And the moment the dentist saw the jaw, he knew exactly what he was looking at … and he said: “Dr. Parkman is gone -- we shall see him no more.” .[40] [41] Tears fell down his face, and some people in the crowd broke down crying…  

And you see, the dentist could identify Mr Parkman's jaw because it was so odd-looking.

WZ this is what we've come for. oooh  [gasp] we are currently looking at the casts that the dentist made of Mr Parkman’s jaw.

I got to see the cast of Parkman's jaw, with senior producer Rose Rimler – because it's still kept in the archives at Harvard.

WZ this became this critical piece of evidence to say that body in the lab… that must have been mr parkman because he had this weird jaw

RR: It is kind of … protuberant.

But it wasn’t just the jaw that was so protuberant[42] We got to see a cast of his dentures aswell... which were even weirder!! because parkman only had a few teeth left… So his dentist made him dentures that fit around them[43]..

WZ This is such a specific cast. You would absolutely able to identify someone based on this

RR Yeah... there’s three clustered on one side and one on another side … you just have this scraggly remains of teeth that would be pretty … totally like a fingerprint, almost

You might think that this would have clinched the case… but at the time, introducing this kind of evidence was a total gamble… it was the first time dental evidence was introduced into a murder trial in America … And just the idea of identifying a whole person based on pieces of a body ... was all pretty new and untested science.[44] On top of all that, the defense team had their own dental  expert. Here’s Paul again.

PC The defence bring in another dentist and says, could you look at a tooth or at a piece of jaw, or a bit of denture… And actually identify who it came from? And the guy is like NO[45]… So there is almost this battle of the dentists [46] that happens in the courtroom.

And it goes on and on… these are definitely his teeth -- no way! You’d never know! -- THEN FINALLY the dentist for the chemistry professor crumbles and ADMITS — well it might be Mr. Parkman 

PC What seemed like this wild and untested new form of evidence… suddenly becomes very powerful

Okay so the prosecution seems to have convinced people the body is Mr. Parkman's. There is one more hurdle though… the prosecution needs to explain why, if it was the professor whodunnit… why did he leave this body in this weird dismembered state… afterall he is a professor in chemistry -- IF he committed this murder -- SURELY HE COULD HAVE DONE A BETTER JOB GETTING RID OF THE BODY [47]??  

PC Well yeah he’s a chemistry professor why didn’t he dissolve the body?

An expert in chemicals takes the stand[48]. And says yeah, you can dissolve a body using strong chemicals ... but here’s the thing: you need a tonne of them. Particularly to dissolve an entire human body.[49].

PC Parkman was not actually a very heavy guy, maybe only 140 pounds…

WZ just all chin

PC right but that’s industrial quantities he doesn’t have anything like that, he doesn’t have containers in his lab that are remotely big enough to do that.

And there was evidence that someone had tried to dissolve the body… So, this expert on the stand, along with a dream team of other Harvard alumni[50]  had done a cutting edge chemical analysis of the dismembered corpse[51]... This was really CSI: Boston 1800s And well remember the weird chemicals on the body parts found in the lab?? Well the analysis showed that some of Parkman’s body parts had been soaked in this chemical called Potash Lye[52]… but there clearly wasn’t enough there to disappear a body.

So that would explain why Mr. Parkman’s body hadn’t been completely destroyed by chemicals, the professor simply didn’t have enough. 

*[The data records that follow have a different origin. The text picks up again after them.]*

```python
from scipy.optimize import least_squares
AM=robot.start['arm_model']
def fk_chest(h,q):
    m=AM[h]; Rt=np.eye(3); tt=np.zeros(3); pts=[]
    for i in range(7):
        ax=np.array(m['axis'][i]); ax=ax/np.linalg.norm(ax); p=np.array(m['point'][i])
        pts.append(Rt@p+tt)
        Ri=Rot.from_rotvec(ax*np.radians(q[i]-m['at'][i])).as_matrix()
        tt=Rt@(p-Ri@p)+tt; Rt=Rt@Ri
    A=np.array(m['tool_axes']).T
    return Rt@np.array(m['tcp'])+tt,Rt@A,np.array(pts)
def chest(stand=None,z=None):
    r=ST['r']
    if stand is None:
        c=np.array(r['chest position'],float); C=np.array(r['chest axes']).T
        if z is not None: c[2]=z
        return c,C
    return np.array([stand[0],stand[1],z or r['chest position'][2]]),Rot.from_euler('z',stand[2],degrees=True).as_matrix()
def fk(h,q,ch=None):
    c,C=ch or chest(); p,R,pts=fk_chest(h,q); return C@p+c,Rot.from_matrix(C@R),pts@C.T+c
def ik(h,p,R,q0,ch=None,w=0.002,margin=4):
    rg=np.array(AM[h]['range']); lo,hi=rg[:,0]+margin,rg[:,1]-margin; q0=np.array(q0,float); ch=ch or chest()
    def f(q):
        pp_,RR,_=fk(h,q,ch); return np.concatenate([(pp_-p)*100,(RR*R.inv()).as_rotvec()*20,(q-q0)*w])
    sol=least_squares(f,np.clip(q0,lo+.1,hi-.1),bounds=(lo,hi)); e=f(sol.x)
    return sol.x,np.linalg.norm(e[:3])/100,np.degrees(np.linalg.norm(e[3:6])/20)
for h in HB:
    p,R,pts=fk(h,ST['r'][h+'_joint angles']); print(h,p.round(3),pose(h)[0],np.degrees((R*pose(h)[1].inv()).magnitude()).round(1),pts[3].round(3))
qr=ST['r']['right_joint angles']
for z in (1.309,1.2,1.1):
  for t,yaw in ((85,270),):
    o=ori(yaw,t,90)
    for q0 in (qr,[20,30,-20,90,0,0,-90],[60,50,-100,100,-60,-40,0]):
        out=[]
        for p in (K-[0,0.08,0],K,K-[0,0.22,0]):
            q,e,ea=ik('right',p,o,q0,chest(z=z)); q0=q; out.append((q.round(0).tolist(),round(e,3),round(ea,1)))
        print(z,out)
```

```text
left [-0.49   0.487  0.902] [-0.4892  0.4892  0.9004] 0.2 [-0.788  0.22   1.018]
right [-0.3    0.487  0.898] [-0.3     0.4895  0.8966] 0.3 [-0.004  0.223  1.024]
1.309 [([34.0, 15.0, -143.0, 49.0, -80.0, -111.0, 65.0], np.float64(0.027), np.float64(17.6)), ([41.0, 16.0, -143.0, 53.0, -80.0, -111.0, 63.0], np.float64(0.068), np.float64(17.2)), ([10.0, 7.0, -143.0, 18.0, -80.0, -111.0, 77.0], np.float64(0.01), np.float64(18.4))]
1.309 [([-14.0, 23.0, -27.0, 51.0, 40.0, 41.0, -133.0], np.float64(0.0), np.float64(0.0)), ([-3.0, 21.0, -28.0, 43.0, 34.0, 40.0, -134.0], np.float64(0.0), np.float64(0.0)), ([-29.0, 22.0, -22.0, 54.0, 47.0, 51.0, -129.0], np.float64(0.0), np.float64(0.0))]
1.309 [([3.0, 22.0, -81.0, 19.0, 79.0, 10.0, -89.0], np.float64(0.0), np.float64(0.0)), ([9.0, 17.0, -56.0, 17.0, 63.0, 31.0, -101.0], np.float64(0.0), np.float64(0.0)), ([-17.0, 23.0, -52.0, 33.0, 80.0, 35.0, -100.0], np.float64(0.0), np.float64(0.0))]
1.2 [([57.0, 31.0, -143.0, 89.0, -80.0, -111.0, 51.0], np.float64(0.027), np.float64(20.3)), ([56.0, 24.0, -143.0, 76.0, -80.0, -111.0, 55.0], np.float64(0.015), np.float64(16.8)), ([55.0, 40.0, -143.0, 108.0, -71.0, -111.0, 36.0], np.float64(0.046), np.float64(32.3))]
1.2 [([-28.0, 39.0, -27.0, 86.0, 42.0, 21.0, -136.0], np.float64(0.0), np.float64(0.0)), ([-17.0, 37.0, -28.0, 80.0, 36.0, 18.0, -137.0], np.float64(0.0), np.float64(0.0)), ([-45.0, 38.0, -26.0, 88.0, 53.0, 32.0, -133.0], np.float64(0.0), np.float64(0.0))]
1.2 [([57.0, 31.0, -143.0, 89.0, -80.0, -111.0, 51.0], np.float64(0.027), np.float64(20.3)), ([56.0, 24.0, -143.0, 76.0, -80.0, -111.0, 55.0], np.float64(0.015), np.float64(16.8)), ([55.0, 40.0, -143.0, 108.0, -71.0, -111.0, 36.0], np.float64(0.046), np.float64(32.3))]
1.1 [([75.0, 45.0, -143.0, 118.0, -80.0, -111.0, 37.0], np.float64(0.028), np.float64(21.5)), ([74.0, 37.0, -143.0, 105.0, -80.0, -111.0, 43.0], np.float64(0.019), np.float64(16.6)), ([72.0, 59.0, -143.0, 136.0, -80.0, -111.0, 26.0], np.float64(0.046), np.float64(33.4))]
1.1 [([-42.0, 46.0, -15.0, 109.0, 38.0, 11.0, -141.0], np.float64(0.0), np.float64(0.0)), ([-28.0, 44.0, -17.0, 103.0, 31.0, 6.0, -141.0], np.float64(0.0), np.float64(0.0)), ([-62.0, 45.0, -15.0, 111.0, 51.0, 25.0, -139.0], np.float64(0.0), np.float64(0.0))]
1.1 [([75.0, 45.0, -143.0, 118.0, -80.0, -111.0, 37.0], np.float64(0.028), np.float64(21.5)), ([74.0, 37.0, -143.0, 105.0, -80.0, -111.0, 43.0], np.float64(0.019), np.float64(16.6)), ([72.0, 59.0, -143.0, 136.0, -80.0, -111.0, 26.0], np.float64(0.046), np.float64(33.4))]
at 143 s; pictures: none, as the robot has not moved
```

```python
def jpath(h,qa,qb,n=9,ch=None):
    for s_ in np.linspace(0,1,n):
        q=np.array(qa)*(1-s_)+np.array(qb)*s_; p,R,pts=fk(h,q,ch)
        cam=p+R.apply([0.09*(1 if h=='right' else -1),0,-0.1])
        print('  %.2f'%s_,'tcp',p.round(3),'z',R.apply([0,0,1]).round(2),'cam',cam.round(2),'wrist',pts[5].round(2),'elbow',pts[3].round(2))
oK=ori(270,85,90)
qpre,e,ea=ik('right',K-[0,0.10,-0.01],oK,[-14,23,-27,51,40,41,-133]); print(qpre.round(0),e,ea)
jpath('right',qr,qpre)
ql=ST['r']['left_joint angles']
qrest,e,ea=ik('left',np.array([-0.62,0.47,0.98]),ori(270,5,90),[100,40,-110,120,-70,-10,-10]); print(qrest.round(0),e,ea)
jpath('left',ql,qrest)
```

Parts of the corpse if you’ll remember had also been roasted by fire… and there was a small furnace in the laboratory… so then the question became — why weren’t the body parts burnt completely? Another learned doctor takes the stand… one who has a lot of experience getting rid of bodies… [53] And he says 

Well yeah I burn lots of bodies, actually it takes… you need a good big stove. you need lots of kindling, you don’t want to use the wrong kind of coal. He goes over all these details. Basically what he points out is that the Professor doesn’t have the right kind of stove or the right kind of fuel.

The prosecution argues that this fairly average chemistry professor… did a fairly average job of getting rid of a body. The crowd in the court. Gasped. Or so we imagine…[54]

Chapter 9: The verdict

After the Professors tottered off the stand. The jury had to work out what the Charles Dickens to do with all this newfangled scientific evidence. The scientific testimony about the teeth, the chemicals and the fire ... seemed to add up to the professor having done it -- BUT at the same time…  ... there were no witnesses who saw the professor kill anyone. No one heard a scream … and this professor’s never fallen afoul of the law before… and he’s pleading innocence, insisting that a sketchy janitor has pulled one over on everyone ...

There’s no conclusive evidence of any kind. Just some toffy professors. A protuberant jaw, a weird set of dentures, and a curious chemical analysis. Would this strange new — science be enough?

At around 8pm[55] Jury retires to consider the verdict. Just 2 and a half hours later.[56] They come back and declare him. GUILTY. The professor was sentenced to death. And the papers went WILD …[57][58].[59] [60]

The excitement at this juncture was intense [61]

"the prisoner sank back in his chair and wept[62]"

“An awful and unbroken silence ensued”[63]

The jury as well as the prisoner trembled and grew faint[64]

May god, of his infinite goodness, have mercy on your soul”[65]

But for anyone who still had doubts about  the professor’s guilt... the truth would soon be revealed. As Professor John Webster sat in his cell awaiting his hanging…. He confessed to his minister[66]. And the whole sordid tale was later published in the papers. Here’s what the professor said happened. Mr Parkman, the Scrooge of Boston, came hassling him to repay his debts. He’d always hassled the professor for money. But on that day in November Mr Parkman -- took it one step further… and threatened to have the professor fired…

PC By Webster’s account he picks up the nearest thing. Which is basically a large stick of wood, hits him in the head. Parkman drops dead and Webster panics. And that's where everything then unravels.

And without the dental evidence… the chemical analysis…and the scientists…   the fancy Professor… might have gotten away with it. He might have been able to hide behind the reputation of such a prestigious college…  After all at first… who would believe that a family man and a respected professor could commit murder… ? But in the end… at least this time, the science convinced them… and won out.

RR I guess murder was on the syllabus. That was my David Caruso … from CSI whooo are you

Looks like the dentist took a bite out of crime. Whooo

WZ What about um  .. maybe Mr Parkman shouldn’t have been so mouthy… whoooooo ahaha alright. 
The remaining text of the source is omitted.